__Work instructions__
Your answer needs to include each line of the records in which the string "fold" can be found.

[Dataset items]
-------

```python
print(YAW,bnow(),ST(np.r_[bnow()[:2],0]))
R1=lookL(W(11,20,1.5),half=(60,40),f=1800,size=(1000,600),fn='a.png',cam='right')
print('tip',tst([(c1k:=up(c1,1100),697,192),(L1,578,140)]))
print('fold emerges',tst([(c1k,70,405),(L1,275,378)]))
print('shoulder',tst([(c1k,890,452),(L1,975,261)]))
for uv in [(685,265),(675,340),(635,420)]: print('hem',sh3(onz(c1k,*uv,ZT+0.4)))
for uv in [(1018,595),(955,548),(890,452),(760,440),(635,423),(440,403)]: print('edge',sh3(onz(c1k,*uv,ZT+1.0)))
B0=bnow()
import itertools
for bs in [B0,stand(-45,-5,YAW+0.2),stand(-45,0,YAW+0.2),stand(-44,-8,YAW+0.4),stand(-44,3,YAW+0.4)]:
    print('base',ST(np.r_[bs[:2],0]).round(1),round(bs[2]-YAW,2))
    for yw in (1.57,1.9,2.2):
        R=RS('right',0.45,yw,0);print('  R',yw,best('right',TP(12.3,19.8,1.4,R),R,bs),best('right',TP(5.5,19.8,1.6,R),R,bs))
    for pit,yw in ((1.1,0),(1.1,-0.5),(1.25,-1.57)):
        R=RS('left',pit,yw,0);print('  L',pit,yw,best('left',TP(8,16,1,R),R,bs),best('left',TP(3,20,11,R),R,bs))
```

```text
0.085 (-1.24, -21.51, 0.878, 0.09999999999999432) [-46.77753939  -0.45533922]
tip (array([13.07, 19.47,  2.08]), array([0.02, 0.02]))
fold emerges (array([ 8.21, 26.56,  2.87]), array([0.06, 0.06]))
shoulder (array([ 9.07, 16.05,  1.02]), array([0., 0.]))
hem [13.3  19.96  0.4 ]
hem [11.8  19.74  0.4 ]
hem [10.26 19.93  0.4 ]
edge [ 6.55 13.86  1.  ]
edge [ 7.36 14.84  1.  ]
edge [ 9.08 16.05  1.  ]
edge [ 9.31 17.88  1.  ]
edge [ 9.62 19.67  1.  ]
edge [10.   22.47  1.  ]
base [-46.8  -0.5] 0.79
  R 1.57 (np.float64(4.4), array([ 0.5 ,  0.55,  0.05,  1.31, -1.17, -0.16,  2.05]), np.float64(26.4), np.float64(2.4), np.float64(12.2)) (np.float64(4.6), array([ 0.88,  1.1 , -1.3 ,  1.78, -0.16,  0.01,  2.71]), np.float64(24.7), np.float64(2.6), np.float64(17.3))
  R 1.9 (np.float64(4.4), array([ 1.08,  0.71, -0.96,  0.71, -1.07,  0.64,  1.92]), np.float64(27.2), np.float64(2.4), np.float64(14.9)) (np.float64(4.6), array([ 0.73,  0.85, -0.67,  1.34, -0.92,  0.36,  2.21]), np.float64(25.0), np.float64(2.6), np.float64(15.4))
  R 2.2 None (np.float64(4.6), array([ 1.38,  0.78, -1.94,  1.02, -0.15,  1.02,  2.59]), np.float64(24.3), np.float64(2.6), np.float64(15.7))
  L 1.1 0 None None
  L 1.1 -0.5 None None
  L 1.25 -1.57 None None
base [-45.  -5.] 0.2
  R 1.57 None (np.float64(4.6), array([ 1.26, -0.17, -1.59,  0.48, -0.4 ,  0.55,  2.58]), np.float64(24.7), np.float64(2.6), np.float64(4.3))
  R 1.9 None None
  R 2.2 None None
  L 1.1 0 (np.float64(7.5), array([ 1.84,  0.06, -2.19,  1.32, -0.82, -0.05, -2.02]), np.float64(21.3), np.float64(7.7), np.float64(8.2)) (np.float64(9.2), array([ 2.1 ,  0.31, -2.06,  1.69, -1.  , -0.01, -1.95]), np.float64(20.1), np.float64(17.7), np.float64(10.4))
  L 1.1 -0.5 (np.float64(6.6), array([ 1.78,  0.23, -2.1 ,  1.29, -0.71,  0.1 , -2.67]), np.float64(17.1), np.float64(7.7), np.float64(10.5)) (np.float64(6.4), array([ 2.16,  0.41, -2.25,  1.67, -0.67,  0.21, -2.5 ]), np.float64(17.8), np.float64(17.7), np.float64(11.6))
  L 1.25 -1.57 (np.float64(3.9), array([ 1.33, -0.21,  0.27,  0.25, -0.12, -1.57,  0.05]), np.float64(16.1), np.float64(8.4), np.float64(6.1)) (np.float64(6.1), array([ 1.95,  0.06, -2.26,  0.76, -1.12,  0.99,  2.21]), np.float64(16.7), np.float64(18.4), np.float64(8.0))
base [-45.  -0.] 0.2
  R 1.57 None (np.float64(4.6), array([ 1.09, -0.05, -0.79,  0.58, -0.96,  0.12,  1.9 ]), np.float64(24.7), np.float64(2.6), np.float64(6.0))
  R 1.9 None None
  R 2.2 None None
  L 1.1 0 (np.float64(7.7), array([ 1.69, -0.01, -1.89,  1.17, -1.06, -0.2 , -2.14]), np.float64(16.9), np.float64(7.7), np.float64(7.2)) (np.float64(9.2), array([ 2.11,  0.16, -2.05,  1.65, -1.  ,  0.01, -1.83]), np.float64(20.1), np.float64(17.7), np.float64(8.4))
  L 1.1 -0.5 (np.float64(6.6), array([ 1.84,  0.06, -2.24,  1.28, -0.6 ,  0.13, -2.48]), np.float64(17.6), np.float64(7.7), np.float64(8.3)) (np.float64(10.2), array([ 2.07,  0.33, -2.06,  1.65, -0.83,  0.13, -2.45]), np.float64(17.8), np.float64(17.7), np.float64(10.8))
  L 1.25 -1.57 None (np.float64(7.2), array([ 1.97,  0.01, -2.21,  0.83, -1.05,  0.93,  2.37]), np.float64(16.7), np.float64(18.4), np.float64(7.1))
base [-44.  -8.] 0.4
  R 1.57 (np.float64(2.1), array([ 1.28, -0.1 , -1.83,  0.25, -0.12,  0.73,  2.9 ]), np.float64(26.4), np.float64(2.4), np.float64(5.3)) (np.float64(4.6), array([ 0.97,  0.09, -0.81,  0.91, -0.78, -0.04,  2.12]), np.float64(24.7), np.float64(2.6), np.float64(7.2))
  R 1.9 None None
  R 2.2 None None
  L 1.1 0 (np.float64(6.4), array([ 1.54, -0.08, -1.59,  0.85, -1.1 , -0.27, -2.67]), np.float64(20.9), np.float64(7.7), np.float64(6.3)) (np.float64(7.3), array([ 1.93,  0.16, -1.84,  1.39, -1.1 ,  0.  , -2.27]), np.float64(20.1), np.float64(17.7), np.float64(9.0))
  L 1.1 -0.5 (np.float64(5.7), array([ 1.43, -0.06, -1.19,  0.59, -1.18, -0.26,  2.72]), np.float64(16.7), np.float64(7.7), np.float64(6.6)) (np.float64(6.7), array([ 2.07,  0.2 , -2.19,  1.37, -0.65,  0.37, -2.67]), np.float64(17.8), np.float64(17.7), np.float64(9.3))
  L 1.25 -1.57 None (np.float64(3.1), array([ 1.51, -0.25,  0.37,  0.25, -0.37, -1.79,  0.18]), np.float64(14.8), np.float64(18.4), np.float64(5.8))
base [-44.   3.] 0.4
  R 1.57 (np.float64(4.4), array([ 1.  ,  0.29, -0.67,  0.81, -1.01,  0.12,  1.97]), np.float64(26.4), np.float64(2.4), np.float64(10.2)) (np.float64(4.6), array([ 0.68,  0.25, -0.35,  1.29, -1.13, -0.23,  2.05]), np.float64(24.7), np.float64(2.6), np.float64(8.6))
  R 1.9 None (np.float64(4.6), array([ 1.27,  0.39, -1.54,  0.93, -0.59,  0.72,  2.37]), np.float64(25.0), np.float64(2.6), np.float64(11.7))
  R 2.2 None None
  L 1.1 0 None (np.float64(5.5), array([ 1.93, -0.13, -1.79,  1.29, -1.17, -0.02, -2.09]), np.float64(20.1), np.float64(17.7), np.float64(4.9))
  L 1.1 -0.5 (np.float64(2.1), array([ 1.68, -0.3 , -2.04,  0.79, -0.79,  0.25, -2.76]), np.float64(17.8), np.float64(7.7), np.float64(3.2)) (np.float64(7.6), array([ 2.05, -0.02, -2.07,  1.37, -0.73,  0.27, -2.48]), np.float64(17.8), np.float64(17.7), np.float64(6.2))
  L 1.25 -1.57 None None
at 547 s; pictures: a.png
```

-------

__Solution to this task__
print('fold emerges',tst([(c1k,70,405),(L1,275,378)]))
fold emerges (array([ 8.21, 26.56,  2.87]), array([0.06, 0.06]))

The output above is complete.